Logically, it shouldn’t have been a tough call, which series to watch. On one hand, my national side, riding an unprecedented wave of not-being-crap, facing a wounded, cornered tiger of a South African team: one supremely confident side on home turf facing one with a severely dented collective ego to rebuild and an extremely large point to prove. Both high-ranking teams with explosive, brilliant players. There is no way that this series will fail to entertain.

By contrast, there is New Zealand facing Bangladesh – the perennial runners-up versus the eternal optimists. New Zealand are, as has become the norm for them, without several of their key players because of injuries – Jesse Ryder, Shane Bond, Kyle Mills and one of my personal favourites, Grant Elliott (yes, really. Shut up! He’s awesome), are all MIA, which has the effect of making the series much less interesting (to me, anyway) while affecting the probable outcome very little. Because Bangladesh have just been pounded into the ground, then dragged back out only to be fed through a meat grinder and then tossed down a mine-shaft by India, and New Zealand have turned winning ODIs while shedding players like autumn foliage into something of an art form. Making predictions in cricket is a fool’s game, but you’d be hard-pressed to come up with a convincing rationale for this being anything other than a series weighted heavily in the Kiwis’ favour.

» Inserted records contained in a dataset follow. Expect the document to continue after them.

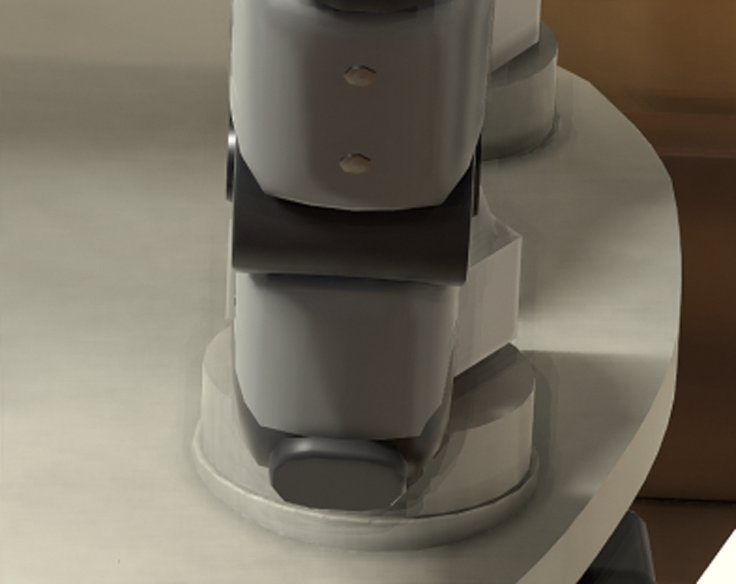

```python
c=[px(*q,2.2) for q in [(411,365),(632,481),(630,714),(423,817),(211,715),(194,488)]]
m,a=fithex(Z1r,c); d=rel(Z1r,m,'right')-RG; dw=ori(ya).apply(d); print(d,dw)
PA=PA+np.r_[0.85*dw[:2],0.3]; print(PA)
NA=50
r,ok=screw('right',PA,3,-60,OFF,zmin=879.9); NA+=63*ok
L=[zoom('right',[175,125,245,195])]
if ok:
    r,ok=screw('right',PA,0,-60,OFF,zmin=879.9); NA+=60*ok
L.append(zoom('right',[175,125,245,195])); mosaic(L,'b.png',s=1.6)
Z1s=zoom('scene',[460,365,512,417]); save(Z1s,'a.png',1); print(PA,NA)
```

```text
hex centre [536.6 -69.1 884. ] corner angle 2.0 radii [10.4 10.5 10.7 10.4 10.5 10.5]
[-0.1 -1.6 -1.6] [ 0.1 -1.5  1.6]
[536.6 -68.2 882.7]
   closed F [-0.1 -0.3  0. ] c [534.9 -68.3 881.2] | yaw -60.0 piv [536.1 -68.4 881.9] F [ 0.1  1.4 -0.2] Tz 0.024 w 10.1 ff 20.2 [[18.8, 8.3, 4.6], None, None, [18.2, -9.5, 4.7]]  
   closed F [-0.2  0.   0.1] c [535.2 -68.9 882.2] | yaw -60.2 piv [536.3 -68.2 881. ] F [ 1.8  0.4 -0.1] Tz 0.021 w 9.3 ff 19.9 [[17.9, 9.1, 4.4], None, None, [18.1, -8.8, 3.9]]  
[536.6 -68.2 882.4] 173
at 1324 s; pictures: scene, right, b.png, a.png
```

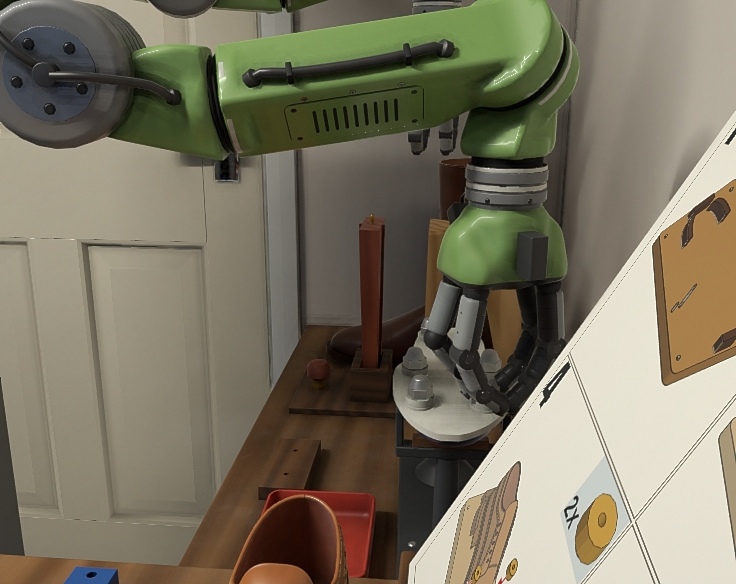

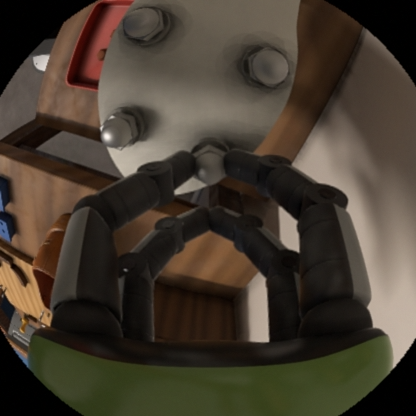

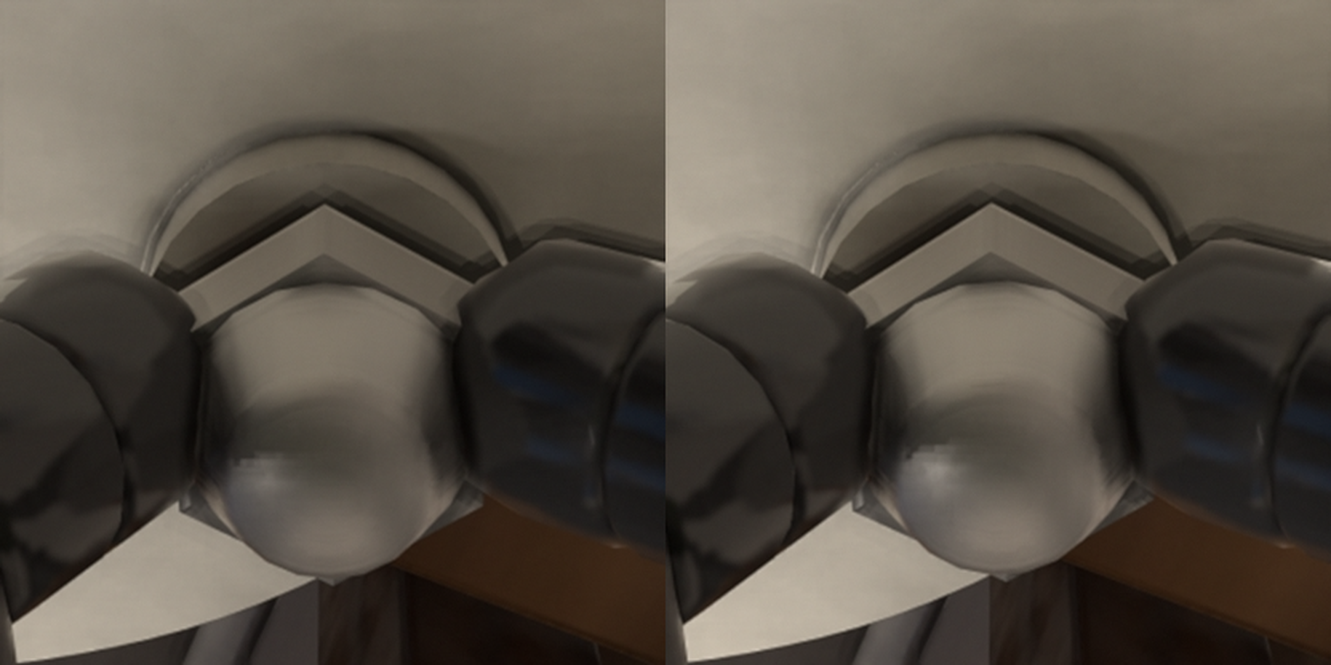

So, no contest, right? India-SA all the way. Unfortunately, no. Because I love NZ, and I love Bangladesh possibly even more, so I’ll be watching every moment, if not necessarily from the edge of my seat. This might seem like a good thing, in that either way a side I like is going to come out on top at the end of it all, but in actual fact it’s an extremely surreal feeling. I’m not entirely sure that I like it. When New Zealand pummelled Bangladesh to a pulp at the T20 in Hamilton, I experienced something of an epiphany: this must be what genuine, bona fide masochism feels like. There’s the pleasure of your side sailing effortlessly to a thumping win, mixed in with the simultaneous anguish of your side suffering a thorough walloping.  It’s probably not quite on the level of whips and chains and weird arrangements of rope, but I’d be willing to bet it’s on the low end of the same scale.